Love to all that take the time to read my thoughts! January 06 Try a little tenderness...For a few weeks now I've been feeling a bit emotional. Sensitive to things people say...or don't say. Irritable. Even nauseous under the right (or rather wrong) stress conditions. I figured it was just a combination of the holidays and inability to navigate out of the friend zone forest. But I think there's much more of a physiological reason behind it. I realized yesterday that I've got a few tender spots again. This happens at least once a year. You may remember last year that I panicked a bit and made sure through all sorts of scans that I didn't have cancer. Eventually, the tenderness wore off. The swelling went down.

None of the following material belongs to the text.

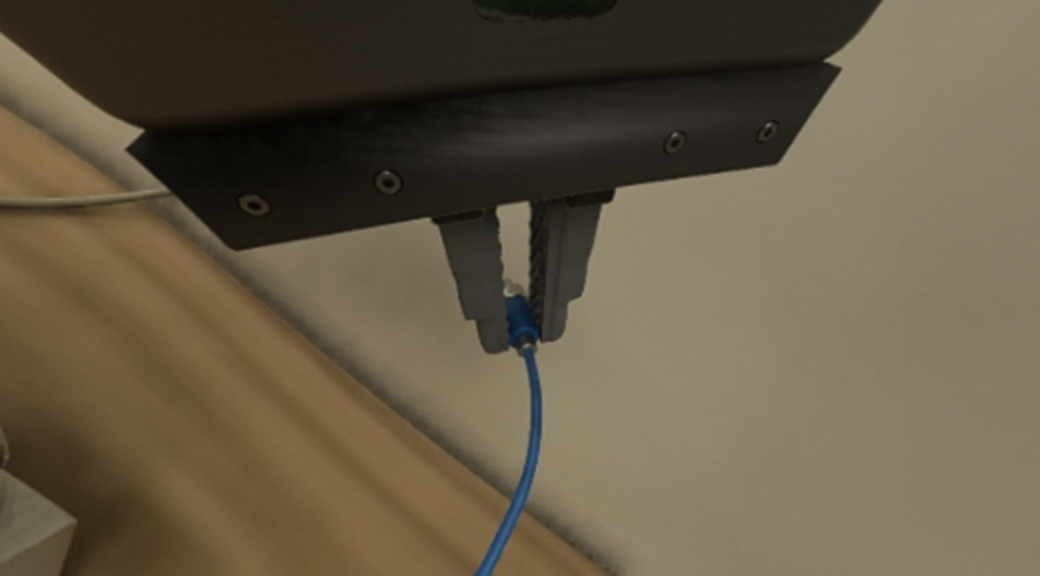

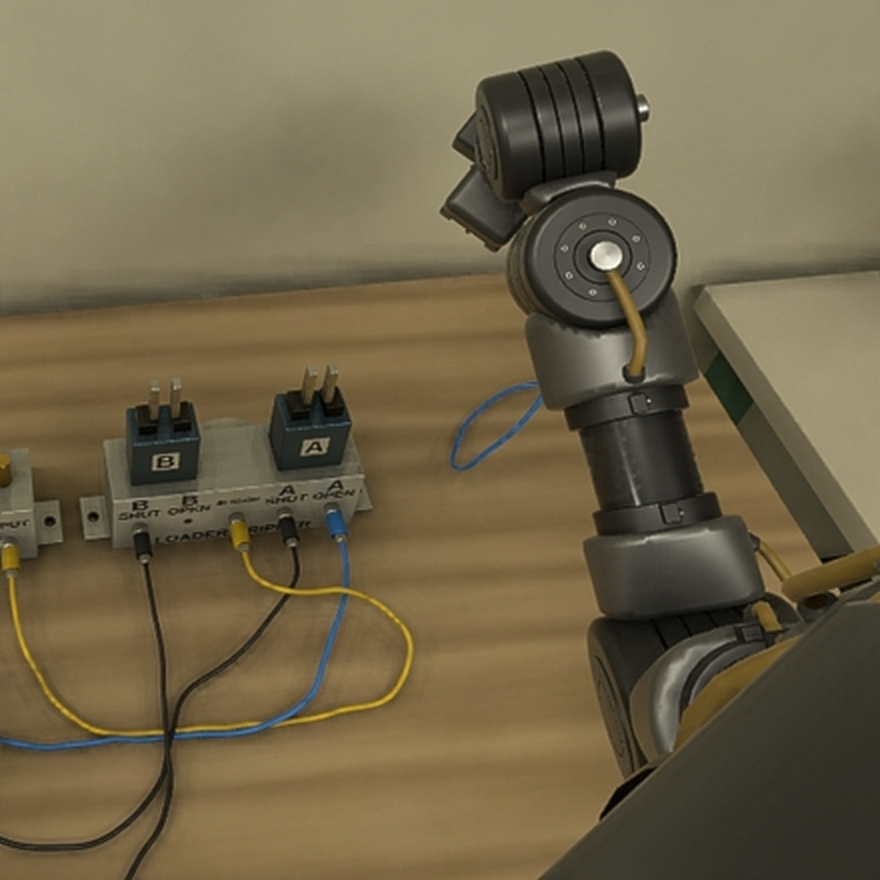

I'm much less worried now...so if you see me crying over Hallmark commercials and/or saying things like "Well, if you don't know what you did wrong, than I'm certainly not gonna tell you!" or "I don't want you to do it because I told you to do it, I want your to want to do it!" don't be too concerned. This too shall pass. January 05 If every instinct you have is wrong...I'm reminded this morning of one of my favorite shows...Seinfeld. Ckassic episodes. Classic quotes. One in particular appeared in the episode "The Opposite" (5/19/1994 - Season 5, Episode 25)...

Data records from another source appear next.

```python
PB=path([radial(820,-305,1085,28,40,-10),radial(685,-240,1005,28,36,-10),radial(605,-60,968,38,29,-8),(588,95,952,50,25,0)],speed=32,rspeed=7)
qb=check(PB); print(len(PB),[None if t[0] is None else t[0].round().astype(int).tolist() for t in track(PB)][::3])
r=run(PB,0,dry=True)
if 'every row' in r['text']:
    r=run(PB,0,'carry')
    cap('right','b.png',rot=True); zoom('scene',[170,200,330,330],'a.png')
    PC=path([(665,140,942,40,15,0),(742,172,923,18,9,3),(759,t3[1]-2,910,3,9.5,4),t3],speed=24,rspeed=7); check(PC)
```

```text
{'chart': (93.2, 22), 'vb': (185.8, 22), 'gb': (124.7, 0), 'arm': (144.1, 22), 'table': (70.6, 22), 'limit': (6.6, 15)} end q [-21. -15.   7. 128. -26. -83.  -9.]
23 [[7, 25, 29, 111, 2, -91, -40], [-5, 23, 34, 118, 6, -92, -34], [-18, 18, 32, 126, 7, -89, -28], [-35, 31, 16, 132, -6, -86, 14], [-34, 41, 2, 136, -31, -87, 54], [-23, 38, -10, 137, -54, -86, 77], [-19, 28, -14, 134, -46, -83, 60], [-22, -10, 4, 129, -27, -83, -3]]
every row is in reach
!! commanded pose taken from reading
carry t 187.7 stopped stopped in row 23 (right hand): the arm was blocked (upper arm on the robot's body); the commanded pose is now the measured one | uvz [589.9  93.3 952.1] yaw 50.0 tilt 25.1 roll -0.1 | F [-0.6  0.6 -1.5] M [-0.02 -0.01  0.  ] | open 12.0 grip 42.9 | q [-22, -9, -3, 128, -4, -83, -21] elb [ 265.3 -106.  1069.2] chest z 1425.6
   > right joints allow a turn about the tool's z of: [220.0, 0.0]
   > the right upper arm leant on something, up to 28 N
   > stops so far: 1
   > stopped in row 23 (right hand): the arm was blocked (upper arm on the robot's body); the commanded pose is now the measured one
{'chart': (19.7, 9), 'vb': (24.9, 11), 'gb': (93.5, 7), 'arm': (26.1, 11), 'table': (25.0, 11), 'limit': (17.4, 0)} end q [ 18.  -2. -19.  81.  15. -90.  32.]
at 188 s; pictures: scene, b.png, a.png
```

Below is George's opening remarks concerning his epiphany...and a link to the episode's full script. Quite entertaining!!

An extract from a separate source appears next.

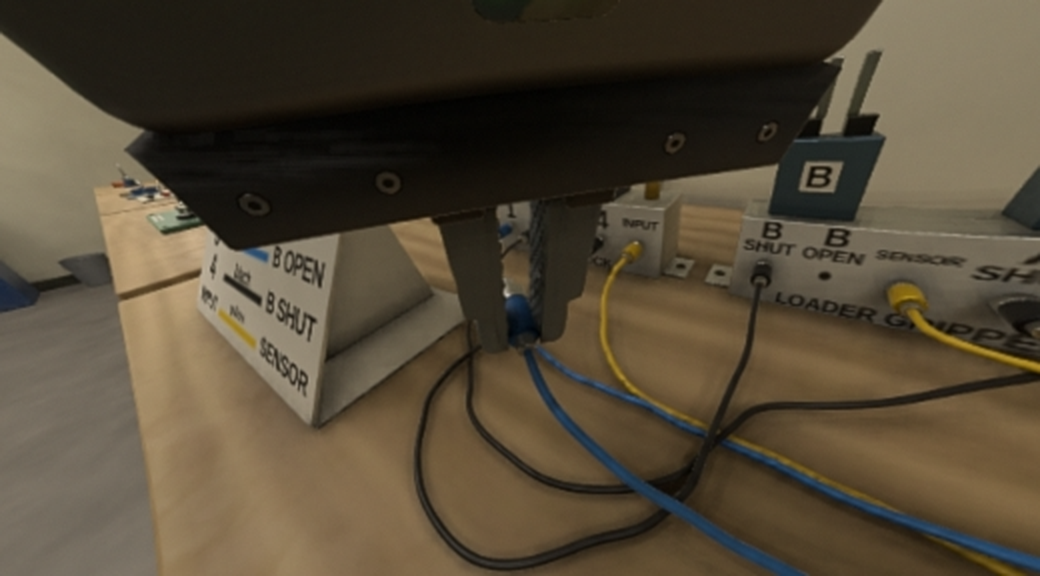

You might be asking yourself..."What's your point?" Well, here in the friend zone, it seems apparent to me that my "instincts" tend to guide me here. Quicksand. Rip tides. The more you listen to your instincts to fight, the worse off you are. The key is to relax, save your stength & have faith that the current will eventually guide you into calmer waters. December 31 Happy Politically Incorrect New YearAll due respect to Monty Python, every Day is sacred, but the last day of any year should be celebrated and cherished! I'm not sure why this particular "last day" is special other than its overabundance for College Football. But today, I picked a fight with my supervisor over the headline "Happy New Year" -- which I had posted on our "monthly" bulletin board.
Every month a member of our team is charged with developing that month's board (located on our software/website). We find or create an image that says "January" or the month in question. But, finding none to my satisfaction, I went with a decorative "Happy New Year." For 3 days between the day after Christmas and Friday, I developed with a sense of passion & pride that is scarce in our parts...or at least in my heart...these days. Conformity is a way of life. And to tell you the truth, I like conformity most days. For a long time, new or creative ideas have come to my brain to die. So, albeit sadly, when the idea to title the board "Happy New Year" instead of "January" came to me...I kinda thought of it as a stroke of genius. When the idea hit our test environment on Friday, my commrads - well, at least they didn't start a crusade to overthrow me. Of course, my entire management staff has been on vacation, so no one remarked negatively about it until 7am this morning. My supervisor wanted it to say "January." She liked the image, she just didn't like it being the "title."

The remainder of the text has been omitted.